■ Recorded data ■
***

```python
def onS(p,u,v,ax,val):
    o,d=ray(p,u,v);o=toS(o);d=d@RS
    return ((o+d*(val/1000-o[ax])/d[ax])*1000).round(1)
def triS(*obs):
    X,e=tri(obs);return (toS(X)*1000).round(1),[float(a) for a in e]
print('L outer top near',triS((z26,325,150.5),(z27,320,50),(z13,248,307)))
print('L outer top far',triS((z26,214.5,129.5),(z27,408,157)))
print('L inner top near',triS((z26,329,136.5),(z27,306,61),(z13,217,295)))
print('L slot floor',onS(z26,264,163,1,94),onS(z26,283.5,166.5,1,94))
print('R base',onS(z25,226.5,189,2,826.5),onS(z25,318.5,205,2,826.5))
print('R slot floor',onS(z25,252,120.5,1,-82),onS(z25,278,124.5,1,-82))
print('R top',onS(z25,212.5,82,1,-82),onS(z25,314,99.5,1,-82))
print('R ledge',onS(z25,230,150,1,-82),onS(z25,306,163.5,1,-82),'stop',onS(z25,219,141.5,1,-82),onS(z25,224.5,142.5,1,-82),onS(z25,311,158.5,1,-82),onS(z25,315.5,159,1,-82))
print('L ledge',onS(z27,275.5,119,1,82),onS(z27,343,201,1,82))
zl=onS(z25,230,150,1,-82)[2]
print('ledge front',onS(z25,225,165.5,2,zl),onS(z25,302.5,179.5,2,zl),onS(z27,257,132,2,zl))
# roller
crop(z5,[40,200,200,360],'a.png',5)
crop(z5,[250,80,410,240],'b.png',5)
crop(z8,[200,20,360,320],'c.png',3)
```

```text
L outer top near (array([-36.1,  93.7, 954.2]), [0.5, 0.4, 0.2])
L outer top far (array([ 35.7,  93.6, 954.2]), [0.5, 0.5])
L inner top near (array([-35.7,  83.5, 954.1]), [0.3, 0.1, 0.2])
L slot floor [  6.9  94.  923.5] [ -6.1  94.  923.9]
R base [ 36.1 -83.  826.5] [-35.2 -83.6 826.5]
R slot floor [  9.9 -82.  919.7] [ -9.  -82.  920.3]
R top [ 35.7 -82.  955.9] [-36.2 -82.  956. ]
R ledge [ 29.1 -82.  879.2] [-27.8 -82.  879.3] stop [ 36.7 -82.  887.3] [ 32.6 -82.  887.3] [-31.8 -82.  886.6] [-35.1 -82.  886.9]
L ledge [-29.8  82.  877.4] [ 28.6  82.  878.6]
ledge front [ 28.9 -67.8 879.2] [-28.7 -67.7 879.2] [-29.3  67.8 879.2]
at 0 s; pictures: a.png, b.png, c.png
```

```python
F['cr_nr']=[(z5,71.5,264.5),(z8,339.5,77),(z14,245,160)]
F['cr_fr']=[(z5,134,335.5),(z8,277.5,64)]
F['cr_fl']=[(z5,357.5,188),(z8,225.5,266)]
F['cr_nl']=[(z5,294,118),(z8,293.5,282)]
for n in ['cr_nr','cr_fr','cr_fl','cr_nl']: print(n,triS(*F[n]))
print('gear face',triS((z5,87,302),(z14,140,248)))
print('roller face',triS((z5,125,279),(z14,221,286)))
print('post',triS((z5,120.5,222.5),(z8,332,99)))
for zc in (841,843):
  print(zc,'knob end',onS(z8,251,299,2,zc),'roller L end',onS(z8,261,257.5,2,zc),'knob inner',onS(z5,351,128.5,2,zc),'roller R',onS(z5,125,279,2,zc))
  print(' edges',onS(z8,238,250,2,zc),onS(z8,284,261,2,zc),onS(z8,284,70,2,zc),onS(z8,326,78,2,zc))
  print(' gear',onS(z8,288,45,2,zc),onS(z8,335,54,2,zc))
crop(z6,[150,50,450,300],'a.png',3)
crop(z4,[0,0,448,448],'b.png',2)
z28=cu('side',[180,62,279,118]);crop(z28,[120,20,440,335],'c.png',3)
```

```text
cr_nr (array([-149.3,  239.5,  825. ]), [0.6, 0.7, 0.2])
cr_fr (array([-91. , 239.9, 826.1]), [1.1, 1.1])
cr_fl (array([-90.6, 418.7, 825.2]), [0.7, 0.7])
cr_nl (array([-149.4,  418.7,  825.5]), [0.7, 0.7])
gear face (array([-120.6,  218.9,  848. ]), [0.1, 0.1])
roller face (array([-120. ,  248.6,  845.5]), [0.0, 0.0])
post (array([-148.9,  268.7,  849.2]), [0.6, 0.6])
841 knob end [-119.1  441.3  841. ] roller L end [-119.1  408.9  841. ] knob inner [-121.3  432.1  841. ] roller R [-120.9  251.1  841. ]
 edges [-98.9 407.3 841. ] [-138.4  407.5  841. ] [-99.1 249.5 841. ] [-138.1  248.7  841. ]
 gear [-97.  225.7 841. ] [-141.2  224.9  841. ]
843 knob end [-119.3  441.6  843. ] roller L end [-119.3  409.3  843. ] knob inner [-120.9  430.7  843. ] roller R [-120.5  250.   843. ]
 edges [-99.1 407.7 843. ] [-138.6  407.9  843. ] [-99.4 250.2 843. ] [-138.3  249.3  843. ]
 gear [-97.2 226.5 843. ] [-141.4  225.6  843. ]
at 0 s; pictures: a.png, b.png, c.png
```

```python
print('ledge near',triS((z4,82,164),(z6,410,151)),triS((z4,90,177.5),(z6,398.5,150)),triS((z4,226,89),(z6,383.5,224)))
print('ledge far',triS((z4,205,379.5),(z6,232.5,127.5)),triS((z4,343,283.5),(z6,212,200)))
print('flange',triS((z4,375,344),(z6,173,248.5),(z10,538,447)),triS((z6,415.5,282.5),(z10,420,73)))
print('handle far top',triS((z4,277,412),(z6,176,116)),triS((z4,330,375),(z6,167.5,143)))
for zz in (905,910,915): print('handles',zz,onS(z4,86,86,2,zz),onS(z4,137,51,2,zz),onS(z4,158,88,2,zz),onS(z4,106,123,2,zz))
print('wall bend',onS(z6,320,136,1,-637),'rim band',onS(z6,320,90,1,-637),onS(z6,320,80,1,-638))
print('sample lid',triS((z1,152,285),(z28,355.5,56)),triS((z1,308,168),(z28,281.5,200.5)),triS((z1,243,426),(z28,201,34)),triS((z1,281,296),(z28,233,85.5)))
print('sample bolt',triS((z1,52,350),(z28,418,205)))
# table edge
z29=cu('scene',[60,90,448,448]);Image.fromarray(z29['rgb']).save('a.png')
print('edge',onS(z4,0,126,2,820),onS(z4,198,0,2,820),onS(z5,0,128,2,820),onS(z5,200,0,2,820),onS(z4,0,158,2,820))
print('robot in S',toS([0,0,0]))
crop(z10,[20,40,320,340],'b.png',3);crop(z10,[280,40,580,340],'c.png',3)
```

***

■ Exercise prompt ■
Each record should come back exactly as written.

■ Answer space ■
```python
def onS(p,u,v,ax,val):
    o,d=ray(p,u,v);o=toS(o);d=d@RS
    return ((o+d*(val/1000-o[ax])/d[ax])*1000).round(1)
def triS(*obs):
    X,e=tri(obs);return (toS(X)*1000).round(1),[float(a) for a in e]
print('L outer top near',triS((z26,325,150.5),(z27,320,50),(z13,248,307)))
print('L outer top far',triS((z26,214.5,129.5),(z27,408,157)))
print('L inner top near',triS((z26,329,136.5),(z27,306,61),(z13,217,295)))
print('L slot floor',onS(z26,264,163,1,94),onS(z26,283.5,166.5,1,94))
print('R base',onS(z25,226.5,189,2,826.5),onS(z25,318.5,205,2,826.5))
print('R slot floor',onS(z25,252,120.5,1,-82),onS(z25,278,124.5,1,-82))
print('R top',onS(z25,212.5,82,1,-82),onS(z25,314,99.5,1,-82))
print('R ledge',onS(z25,230,150,1,-82),onS(z25,306,163.5,1,-82),'stop',onS(z25,219,141.5,1,-82),onS(z25,224.5,142.5,1,-82),onS(z25,311,158.5,1,-82),onS(z25,315.5,159,1,-82))
print('L ledge',onS(z27,275.5,119,1,82),onS(z27,343,201,1,82))
zl=onS(z25,230,150,1,-82)[2]
print('ledge front',onS(z25,225,165.5,2,zl),onS(z25,302.5,179.5,2,zl),onS(z27,257,132,2,zl))
# roller
crop(z5,[40,200,200,360],'a.png',5)
crop(z5,[250,80,410,240],'b.png',5)
crop(z8,[200,20,360,320],'c.png',3)
```

```text
L outer top near (array([-36.1,  93.7, 954.2]), [0.5, 0.4, 0.2])
L outer top far (array([ 35.7,  93.6, 954.2]), [0.5, 0.5])
L inner top near (array([-35.7,  83.5, 954.1]), [0.3, 0.1, 0.2])
L slot floor [  6.9  94.  923.5] [ -6.1  94.  923.9]
R base [ 36.1 -83.  826.5] [-35.2 -83.6 826.5]
R slot floor [  9.9 -82.  919.7] [ -9.  -82.  920.3]
R top [ 35.7 -82.  955.9] [-36.2 -82.  956. ]
R ledge [ 29.1 -82.  879.2] [-27.8 -82.  879.3] stop [ 36.7 -82.  887.3] [ 32.6 -82.  887.3] [-31.8 -82.  886.6] [-35.1 -82.  886.9]
L ledge [-29.8  82.  877.4] [ 28.6  82.  878.6]
ledge front [ 28.9 -67.8 879.2] [-28.7 -67.7 879.2] [-29.3  67.8 879.2]
at 0 s; pictures: a.png, b.png, c.png
```

```python
F['cr_nr']=[(z5,71.5,264.5),(z8,339.5,77),(z14,245,160)]
F['cr_fr']=[(z5,134,335.5),(z8,277.5,64)]
F['cr_fl']=[(z5,357.5,188),(z8,225.5,266)]
F['cr_nl']=[(z5,294,118),(z8,293.5,282)]
for n in ['cr_nr','cr_fr','cr_fl','cr_nl']: print(n,triS(*F[n]))
print('gear face',triS((z5,87,302),(z14,140,248)))
print('roller face',triS((z5,125,279),(z14,221,286)))
print('post',triS((z5,120.5,222.5),(z8,332,99)))
for zc in (841,843):
  print(zc,'knob end',onS(z8,251,299,2,zc),'roller L end',onS(z8,261,257.5,2,zc),'knob inner',onS(z5,351,128.5,2,zc),'roller R',onS(z5,125,279,2,zc))
  print(' edges',onS(z8,238,250,2,zc),onS(z8,284,261,2,zc),onS(z8,284,70,2,zc),onS(z8,326,78,2,zc))
  print(' gear',onS(z8,288,45,2,zc),onS(z8,335,54,2,zc))
crop(z6,[150,50,450,300],'a.png',3)
crop(z4,[0,0,448,448],'b.png',2)
z28=cu('side',[180,62,279,118]);crop(z28,[120,20,440,335],'c.png',3)
```

```text
cr_nr (array([-149.3,  239.5,  825. ]), [0.6, 0.7, 0.2])
cr_fr (array([-91. , 239.9, 826.1]), [1.1, 1.1])
cr_fl (array([-90.6, 418.7, 825.2]), [0.7, 0.7])
cr_nl (array([-149.4,  418.7,  825.5]), [0.7, 0.7])
gear face (array([-120.6,  218.9,  848. ]), [0.1, 0.1])
roller face (array([-120. ,  248.6,  845.5]), [0.0, 0.0])
post (array([-148.9,  268.7,  849.2]), [0.6, 0.6])
841 knob end [-119.1  441.3  841. ] roller L end [-119.1  408.9  841. ] knob inner [-121.3  432.1  841. ] roller R [-120.9  251.1  841. ]
 edges [-98.9 407.3 841. ] [-138.4  407.5  841. ] [-99.1 249.5 841. ] [-138.1  248.7  841. ]
 gear [-97.  225.7 841. ] [-141.2  224.9  841. ]
843 knob end [-119.3  441.6  843. ] roller L end [-119.3  409.3  843. ] knob inner [-120.9  430.7  843. ] roller R [-120.5  250.   843. ]
 edges [-99.1 407.7 843. ] [-138.6  407.9  843. ] [-99.4 250.2 843. ] [-138.3  249.3  843. ]
 gear [-97.2 226.5 843. ] [-141.4  225.6  843. ]
at 0 s; pictures: a.png, b.png, c.png
```

```python
print('ledge near',triS((z4,82,164),(z6,410,151)),triS((z4,90,177.5),(z6,398.5,150)),triS((z4,226,89),(z6,383.5,224)))
print('ledge far',triS((z4,205,379.5),(z6,232.5,127.5)),triS((z4,343,283.5),(z6,212,200)))
print('flange',triS((z4,375,344),(z6,173,248.5),(z10,538,447)),triS((z6,415.5,282.5),(z10,420,73)))
print('handle far top',triS((z4,277,412),(z6,176,116)),triS((z4,330,375),(z6,167.5,143)))
for zz in (905,910,915): print('handles',zz,onS(z4,86,86,2,zz),onS(z4,137,51,2,zz),onS(z4,158,88,2,zz),onS(z4,106,123,2,zz))
print('wall bend',onS(z6,320,136,1,-637),'rim band',onS(z6,320,90,1,-637),onS(z6,320,80,1,-638))
print('sample lid',triS((z1,152,285),(z28,355.5,56)),triS((z1,308,168),(z28,281.5,200.5)),triS((z1,243,426),(z28,201,34)),triS((z1,281,296),(z28,233,85.5)))
print('sample bolt',triS((z1,52,350),(z28,418,205)))
# table edge
z29=cu('scene',[60,90,448,448]);Image.fromarray(z29['rgb']).save('a.png')
print('edge',onS(z4,0,126,2,820),onS(z4,198,0,2,820),onS(z5,0,128,2,820),onS(z5,200,0,2,820),onS(z4,0,158,2,820))
print('robot in S',toS([0,0,0]))
crop(z10,[20,40,320,340],'b.png',3);crop(z10,[280,40,580,340],'c.png',3)
```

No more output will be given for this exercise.